数十年後の未来で、同性カップルに「レズビアンって何?」って質問されるのが夢【LGBTの今を知りたい Vol.2~牧村朝子INTERVIEW~】 (2/7ページ)
それがきっかけで、「女の子を好きになることは悪いことだから直さないといけないんだ」という意識が芽生え、それから12年間にわたって直そうと努力し続けたんです。
――具体的にはどんなことをしたんですか?
男の人にとってのいい女になるために必要なことですね。モテるメイクしなきゃいけない、料理教室に通って花嫁修業しなきゃいけない......って風に、「やらなきゃいけない」という思い込みにとらわれて、やりたいことをやっていない期間がずっと続いていたんです。でも、12年間それを積み重ねた結果、「やらなきゃいけない」ことしかやってこなかったことに気付き、「やりたいこと」をやろうと思い立ったんです。それで、やっぱり自分は女の子が好きなんじゃないかなと思って、初めてレズビアンバーに行ってみたのが22歳のときです。
――初めてのレズビアンバーはどうでした?
衝撃的でした。言い方が悪いんですけど、初めは動物園に行くような気持ちで行ったんですよ。レズビアンっていう生き物がいて、彼女たちは革ジャンを着て谷間を強調した格好をしていて、ひょっとしたら緊縛姿で天井から吊り下げられてる人もいるかもしれないみたいなイメージを持ってました。でも行ってみたら全然そんなことはなかった。そこで出会ったのは、「これまで同じ電車に乗ってたことがあったとしても、絶対にレズビアンだとは気付かなかったろうな」っていう見た目の人たちでした。知らないうちに、女の子のことを好きな女の子にたくさん出会ってきてたんだろうなって思いました。
――そこで出会った女性からも衝撃を受けましたか?
そうですね。
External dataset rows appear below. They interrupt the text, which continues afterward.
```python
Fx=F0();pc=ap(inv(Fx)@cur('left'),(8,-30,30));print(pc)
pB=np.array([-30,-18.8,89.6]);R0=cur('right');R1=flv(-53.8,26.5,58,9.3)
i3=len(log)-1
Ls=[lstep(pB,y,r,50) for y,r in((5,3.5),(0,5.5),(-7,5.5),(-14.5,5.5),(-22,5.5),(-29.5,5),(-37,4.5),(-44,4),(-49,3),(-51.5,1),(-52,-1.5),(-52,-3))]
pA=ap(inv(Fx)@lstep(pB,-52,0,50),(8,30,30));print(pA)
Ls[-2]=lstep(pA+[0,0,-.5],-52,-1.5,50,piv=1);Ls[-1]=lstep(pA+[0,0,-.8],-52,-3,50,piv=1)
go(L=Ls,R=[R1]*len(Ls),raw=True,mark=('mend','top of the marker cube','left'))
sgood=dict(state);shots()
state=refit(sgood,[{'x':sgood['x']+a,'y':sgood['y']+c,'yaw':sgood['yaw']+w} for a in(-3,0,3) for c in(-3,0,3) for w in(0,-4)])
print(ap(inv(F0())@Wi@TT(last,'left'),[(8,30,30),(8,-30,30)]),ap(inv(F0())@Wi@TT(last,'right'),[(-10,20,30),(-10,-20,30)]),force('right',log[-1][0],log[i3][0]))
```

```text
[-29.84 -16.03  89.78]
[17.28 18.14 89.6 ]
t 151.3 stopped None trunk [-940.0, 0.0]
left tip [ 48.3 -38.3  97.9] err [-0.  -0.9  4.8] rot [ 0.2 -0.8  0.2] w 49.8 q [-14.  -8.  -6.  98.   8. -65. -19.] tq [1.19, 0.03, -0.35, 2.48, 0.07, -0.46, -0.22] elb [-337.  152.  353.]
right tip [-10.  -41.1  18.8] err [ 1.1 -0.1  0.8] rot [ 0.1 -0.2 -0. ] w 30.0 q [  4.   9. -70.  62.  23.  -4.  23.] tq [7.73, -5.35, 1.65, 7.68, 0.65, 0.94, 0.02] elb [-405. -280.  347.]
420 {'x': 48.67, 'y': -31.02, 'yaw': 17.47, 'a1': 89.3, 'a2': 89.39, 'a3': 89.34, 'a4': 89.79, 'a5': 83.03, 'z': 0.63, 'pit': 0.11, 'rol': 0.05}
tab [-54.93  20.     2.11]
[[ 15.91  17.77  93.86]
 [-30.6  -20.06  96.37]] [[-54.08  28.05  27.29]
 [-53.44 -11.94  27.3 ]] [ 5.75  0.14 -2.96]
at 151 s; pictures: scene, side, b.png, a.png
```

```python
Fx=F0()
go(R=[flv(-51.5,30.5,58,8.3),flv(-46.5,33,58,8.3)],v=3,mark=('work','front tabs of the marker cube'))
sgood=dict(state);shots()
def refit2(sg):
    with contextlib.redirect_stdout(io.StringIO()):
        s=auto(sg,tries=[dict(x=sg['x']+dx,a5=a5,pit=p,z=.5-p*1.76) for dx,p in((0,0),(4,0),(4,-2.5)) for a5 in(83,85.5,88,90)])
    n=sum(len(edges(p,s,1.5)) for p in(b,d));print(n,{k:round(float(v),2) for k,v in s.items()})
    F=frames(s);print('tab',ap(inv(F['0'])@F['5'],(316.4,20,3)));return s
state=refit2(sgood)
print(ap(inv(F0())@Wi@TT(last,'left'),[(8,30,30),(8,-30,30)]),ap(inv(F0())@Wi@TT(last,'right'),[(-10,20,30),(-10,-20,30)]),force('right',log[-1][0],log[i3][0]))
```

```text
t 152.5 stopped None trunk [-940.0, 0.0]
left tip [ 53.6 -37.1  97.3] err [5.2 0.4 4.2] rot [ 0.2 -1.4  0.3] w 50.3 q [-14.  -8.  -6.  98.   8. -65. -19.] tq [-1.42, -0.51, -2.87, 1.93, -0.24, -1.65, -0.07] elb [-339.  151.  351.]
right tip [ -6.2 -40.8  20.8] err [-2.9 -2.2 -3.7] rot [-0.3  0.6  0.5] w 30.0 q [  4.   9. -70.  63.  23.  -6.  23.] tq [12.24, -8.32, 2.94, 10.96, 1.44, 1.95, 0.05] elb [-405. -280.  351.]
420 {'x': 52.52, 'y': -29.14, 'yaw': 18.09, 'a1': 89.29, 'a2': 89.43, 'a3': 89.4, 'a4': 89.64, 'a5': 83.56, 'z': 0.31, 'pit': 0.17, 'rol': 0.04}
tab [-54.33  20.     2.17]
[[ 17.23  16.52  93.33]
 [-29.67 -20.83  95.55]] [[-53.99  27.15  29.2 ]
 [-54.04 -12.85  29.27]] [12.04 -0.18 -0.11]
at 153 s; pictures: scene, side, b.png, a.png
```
一番衝撃的だったのは、母子家庭で育った同い年の女の子がいたんですけど、その子が、同性愛者であることをお母さんに対してオープンにしてたことです。彼女を家に連れてったり、テレビに好きなアイドルが出たら「◯◯ちゃんまじかわいい~」ってこぼしたりするって話を聞いて、「そういうことしていいんだ!」って気付かされました。人が人を好きになる、ただそれだけのことだったんだ! って。